À nouveau, l’accent américain. Un véritable caméléon sonore.

— Comment…

— Je vous ai retrouvée ? J’ai une source haut placée et extrêmement fiable à la Sûreté du Québec. Il m’a immédiatement contacté lorsqu’il a eu vent de votre demande de commission rogatoire. Une jeune flic française, qui voulait faire des fouilles dans les archives nationales de Montréal. J’ai tout de suite fait le rapprochement avec le fameux coup de fil, quelques jours plus tôt. Je connaissais votre heure d’arrivée, votre hôtel. Je vous file depuis hier. J’ai compris que vous étiez fiable.

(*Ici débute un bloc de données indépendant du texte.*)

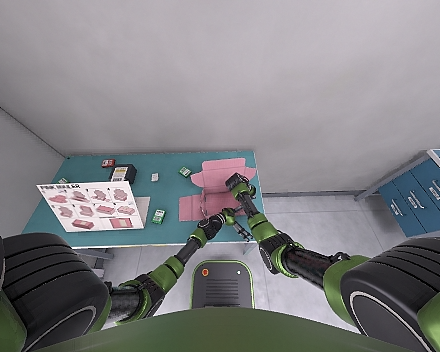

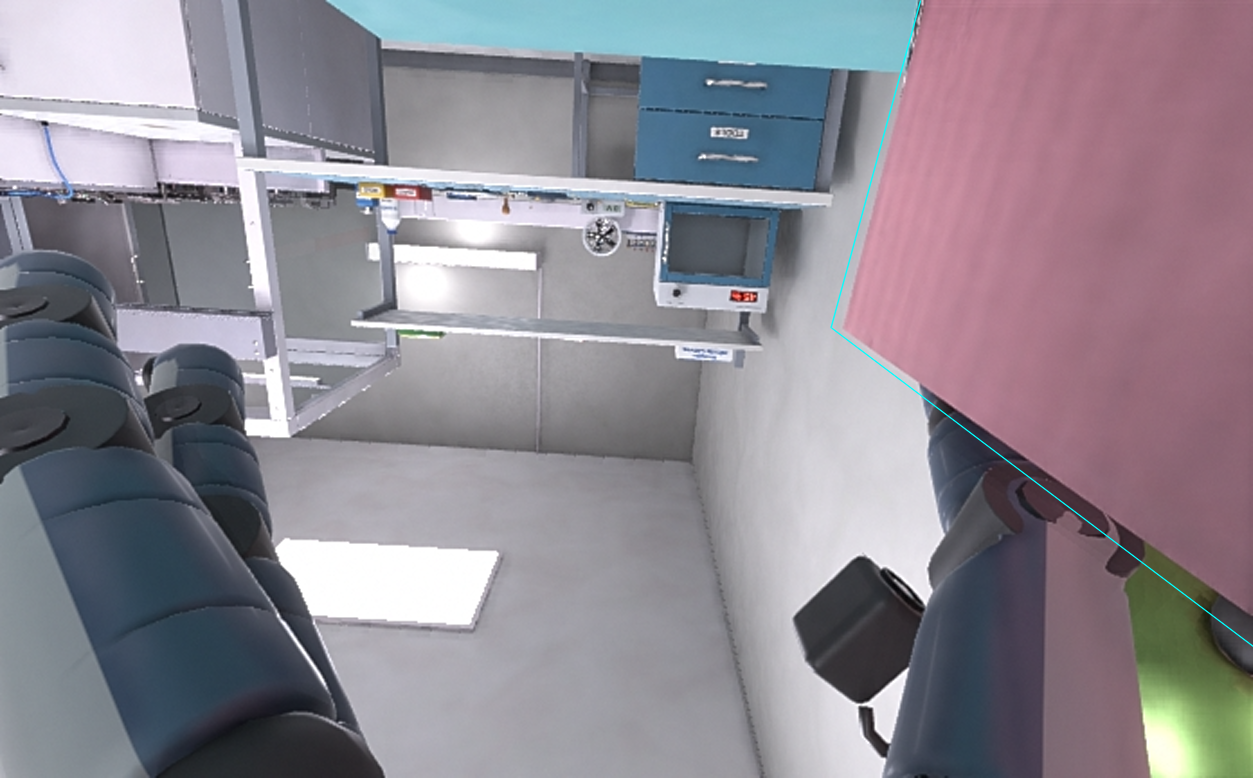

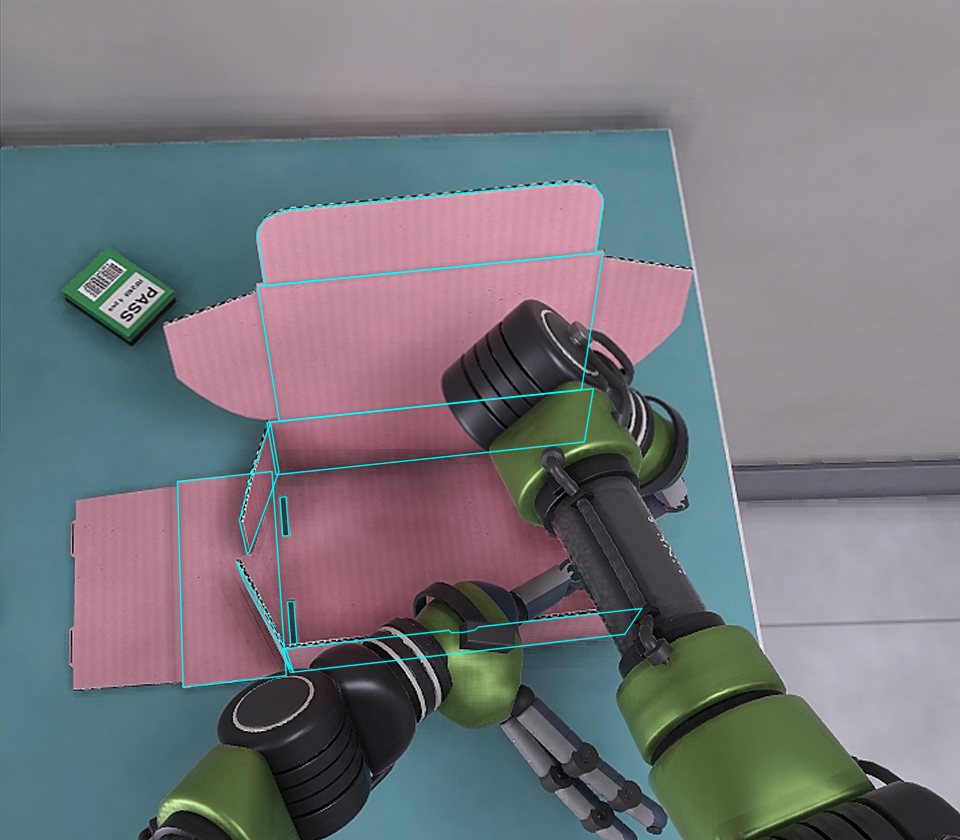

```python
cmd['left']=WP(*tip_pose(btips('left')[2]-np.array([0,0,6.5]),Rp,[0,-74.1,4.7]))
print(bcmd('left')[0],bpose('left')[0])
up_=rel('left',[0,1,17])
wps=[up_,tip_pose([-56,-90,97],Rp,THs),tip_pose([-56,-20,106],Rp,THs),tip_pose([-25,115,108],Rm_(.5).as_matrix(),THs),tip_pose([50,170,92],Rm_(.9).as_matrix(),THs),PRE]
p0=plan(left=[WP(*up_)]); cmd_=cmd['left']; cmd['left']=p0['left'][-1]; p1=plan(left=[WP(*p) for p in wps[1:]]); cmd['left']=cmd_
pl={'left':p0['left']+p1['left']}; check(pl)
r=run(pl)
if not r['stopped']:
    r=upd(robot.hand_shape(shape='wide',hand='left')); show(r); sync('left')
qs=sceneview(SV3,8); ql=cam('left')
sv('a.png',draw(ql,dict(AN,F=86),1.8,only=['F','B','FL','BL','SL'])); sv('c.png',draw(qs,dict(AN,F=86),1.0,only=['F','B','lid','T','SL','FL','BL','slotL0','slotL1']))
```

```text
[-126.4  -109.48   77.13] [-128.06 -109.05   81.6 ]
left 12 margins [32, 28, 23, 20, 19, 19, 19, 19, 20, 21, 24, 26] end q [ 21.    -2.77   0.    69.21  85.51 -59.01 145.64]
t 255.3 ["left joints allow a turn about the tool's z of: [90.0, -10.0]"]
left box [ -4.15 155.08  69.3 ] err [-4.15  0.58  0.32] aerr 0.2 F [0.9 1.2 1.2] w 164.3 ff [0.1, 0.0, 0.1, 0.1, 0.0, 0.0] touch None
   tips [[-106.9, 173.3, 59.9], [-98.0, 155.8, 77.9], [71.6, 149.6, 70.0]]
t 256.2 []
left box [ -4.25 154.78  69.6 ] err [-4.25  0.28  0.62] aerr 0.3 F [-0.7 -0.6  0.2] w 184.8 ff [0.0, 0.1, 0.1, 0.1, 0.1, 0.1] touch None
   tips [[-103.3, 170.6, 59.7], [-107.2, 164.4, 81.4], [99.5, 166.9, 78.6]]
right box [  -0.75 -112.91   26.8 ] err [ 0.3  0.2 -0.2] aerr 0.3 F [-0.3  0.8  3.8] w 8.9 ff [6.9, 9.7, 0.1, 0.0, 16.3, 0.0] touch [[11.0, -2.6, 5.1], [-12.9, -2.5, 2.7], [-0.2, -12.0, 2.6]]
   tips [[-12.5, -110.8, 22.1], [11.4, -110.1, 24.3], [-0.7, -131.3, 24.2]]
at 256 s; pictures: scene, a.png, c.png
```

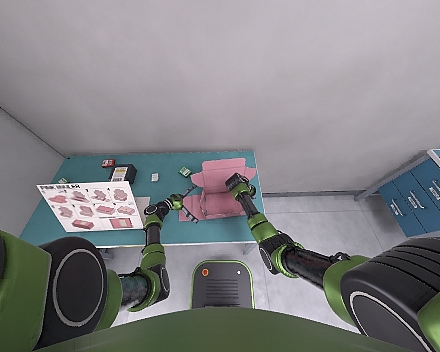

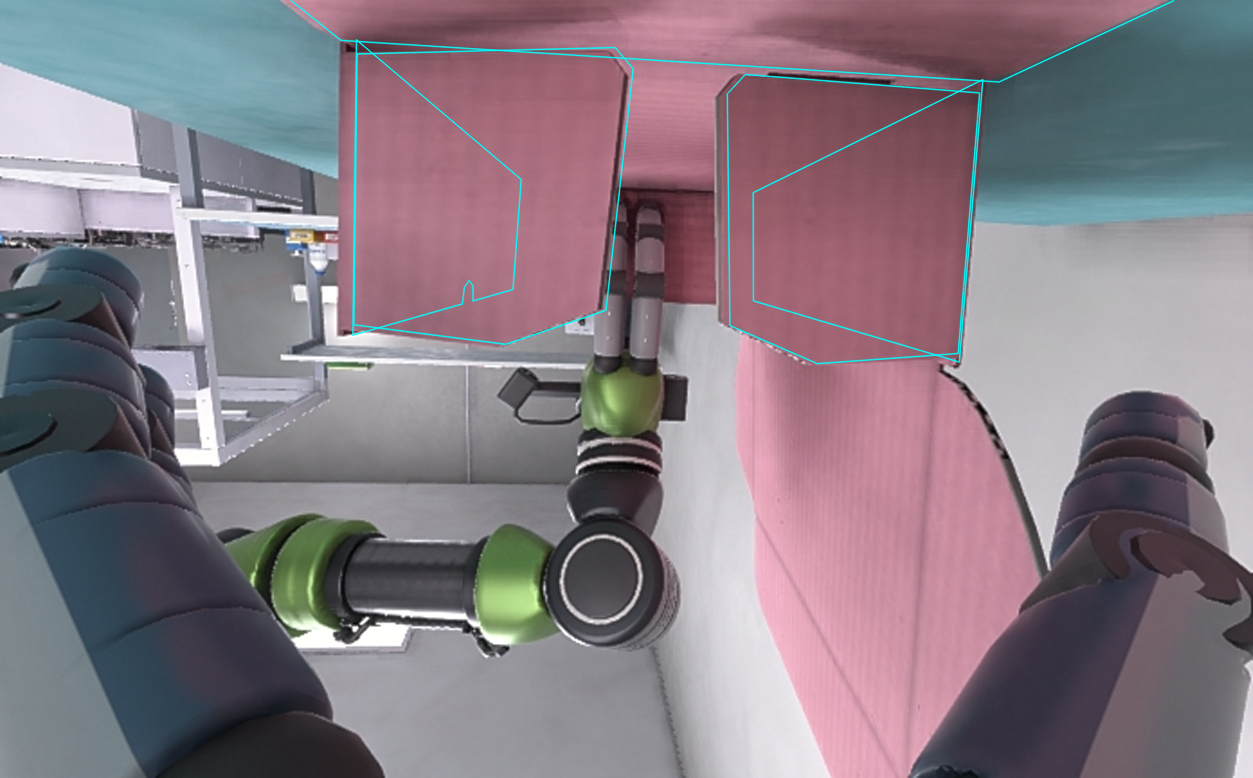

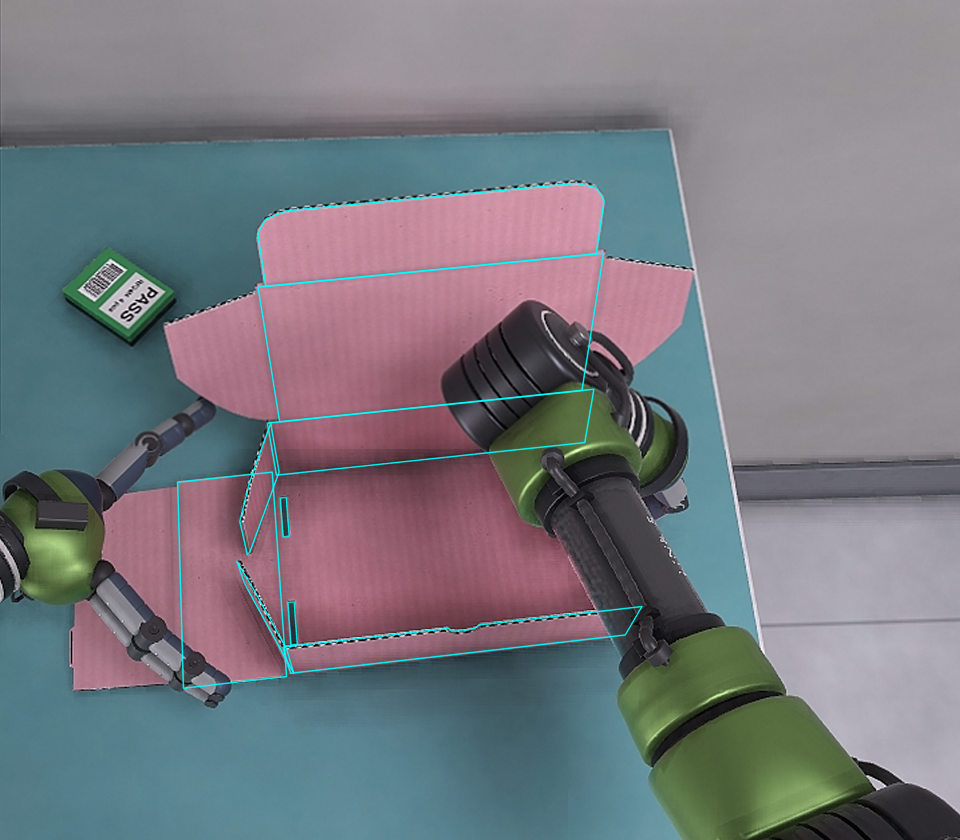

Rotenberg constata que Lucie était au bord du malaise. Il s’approcha d’elle et la conduisit vers un canapé en la soutenant.

— De l’eau, s’il vous plaît, réclama-t-elle. Je n’ai pas bu, ni beaucoup mangé. Et la journée n’a pas vraiment été reposante.

— Oh oui, excusez-moi. Bien sûr.

Il se précipita vers la cuisine et revint avec de la charcuterie, du pain, de l’eau, des bières. Lucie but plusieurs verres et avala des tranches de saucisson avant de retrouver un peu de lucidité. Rotenberg s’était décapsulé une canette. Il la regardait avec attention, les mains entourant sa petite bouteille.

— Tout d’abord, vous devez savoir qui je suis. J’ai longtemps travaillé dans un illustre cabinet de défense des libertés civiles, à Washington, auprès de Joseph Rauth, un très, très grand avocat. Ce nom vous dit quelque chose ?

Washington… Là où avait vécu le cinéaste Jacques Lacombe…

— Absolument rien.

— Alors, vous en savez moins que je ne le pensais.

— Je suis ici, au Canada, pour obtenir des réponses. Essayer de… de piger pourquoi on tue pour récupérer un film vieux de plus de cinquante ans.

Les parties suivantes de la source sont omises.